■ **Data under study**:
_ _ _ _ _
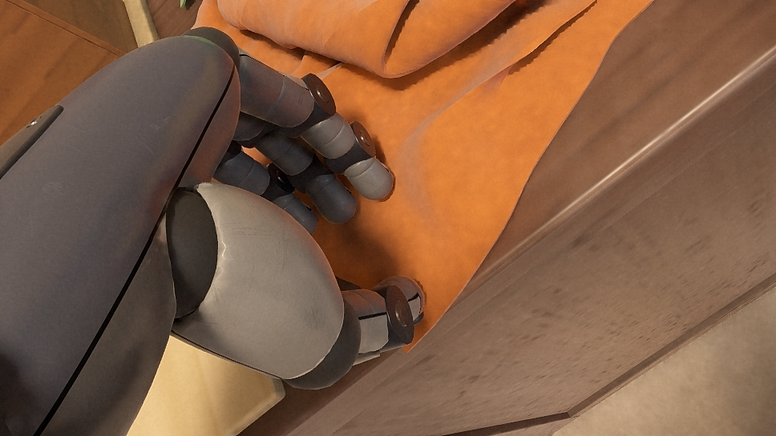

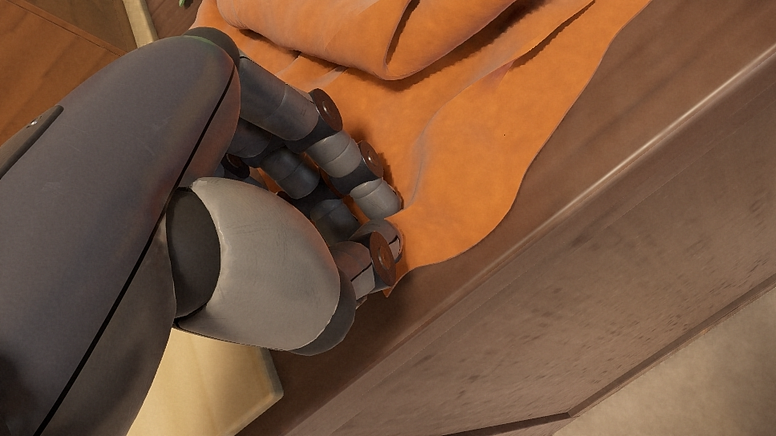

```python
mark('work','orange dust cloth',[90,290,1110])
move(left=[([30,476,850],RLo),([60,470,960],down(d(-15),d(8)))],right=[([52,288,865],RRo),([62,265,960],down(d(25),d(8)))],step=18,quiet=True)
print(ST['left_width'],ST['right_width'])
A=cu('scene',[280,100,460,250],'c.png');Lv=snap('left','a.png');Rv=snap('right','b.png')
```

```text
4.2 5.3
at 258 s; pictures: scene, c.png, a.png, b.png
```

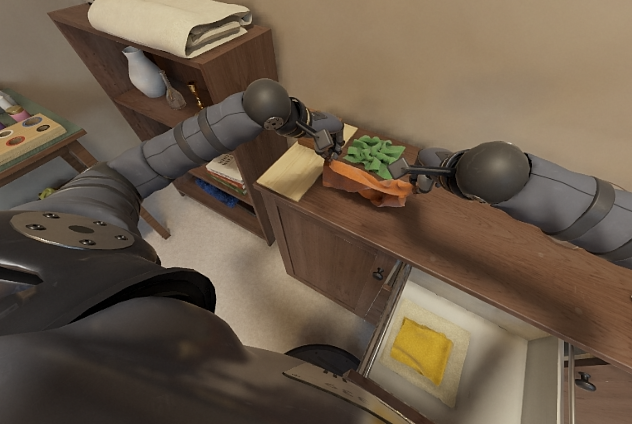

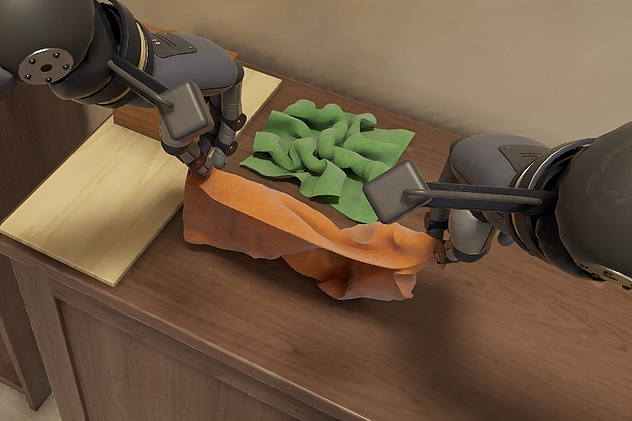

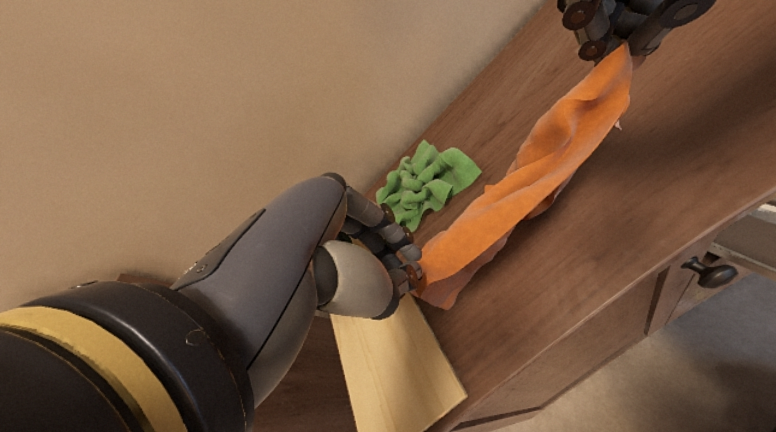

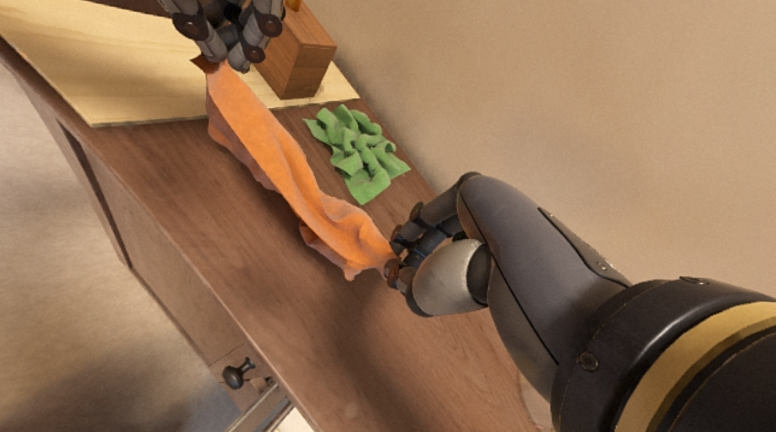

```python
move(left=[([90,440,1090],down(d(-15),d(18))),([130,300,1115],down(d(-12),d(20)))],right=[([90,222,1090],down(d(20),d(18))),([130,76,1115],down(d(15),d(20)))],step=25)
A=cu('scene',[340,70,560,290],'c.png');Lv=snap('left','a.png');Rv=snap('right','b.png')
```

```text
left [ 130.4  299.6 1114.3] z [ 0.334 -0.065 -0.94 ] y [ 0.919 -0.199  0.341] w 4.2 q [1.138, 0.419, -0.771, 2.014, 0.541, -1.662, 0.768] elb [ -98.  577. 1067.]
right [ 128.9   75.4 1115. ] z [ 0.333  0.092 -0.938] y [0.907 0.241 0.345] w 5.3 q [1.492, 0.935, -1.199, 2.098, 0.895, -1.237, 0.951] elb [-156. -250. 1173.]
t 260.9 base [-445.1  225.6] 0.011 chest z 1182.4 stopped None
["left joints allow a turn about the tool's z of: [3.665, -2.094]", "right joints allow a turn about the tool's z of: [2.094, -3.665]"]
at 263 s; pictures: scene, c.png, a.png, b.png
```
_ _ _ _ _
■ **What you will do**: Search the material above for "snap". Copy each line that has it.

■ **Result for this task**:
A=cu('scene',[280,100,460,250],'c.png');Lv=snap('left','a.png');Rv=snap('right','b.png')
A=cu('scene',[340,70,560,290],'c.png');Lv=snap('left','a.png');Rv=snap('right','b.png')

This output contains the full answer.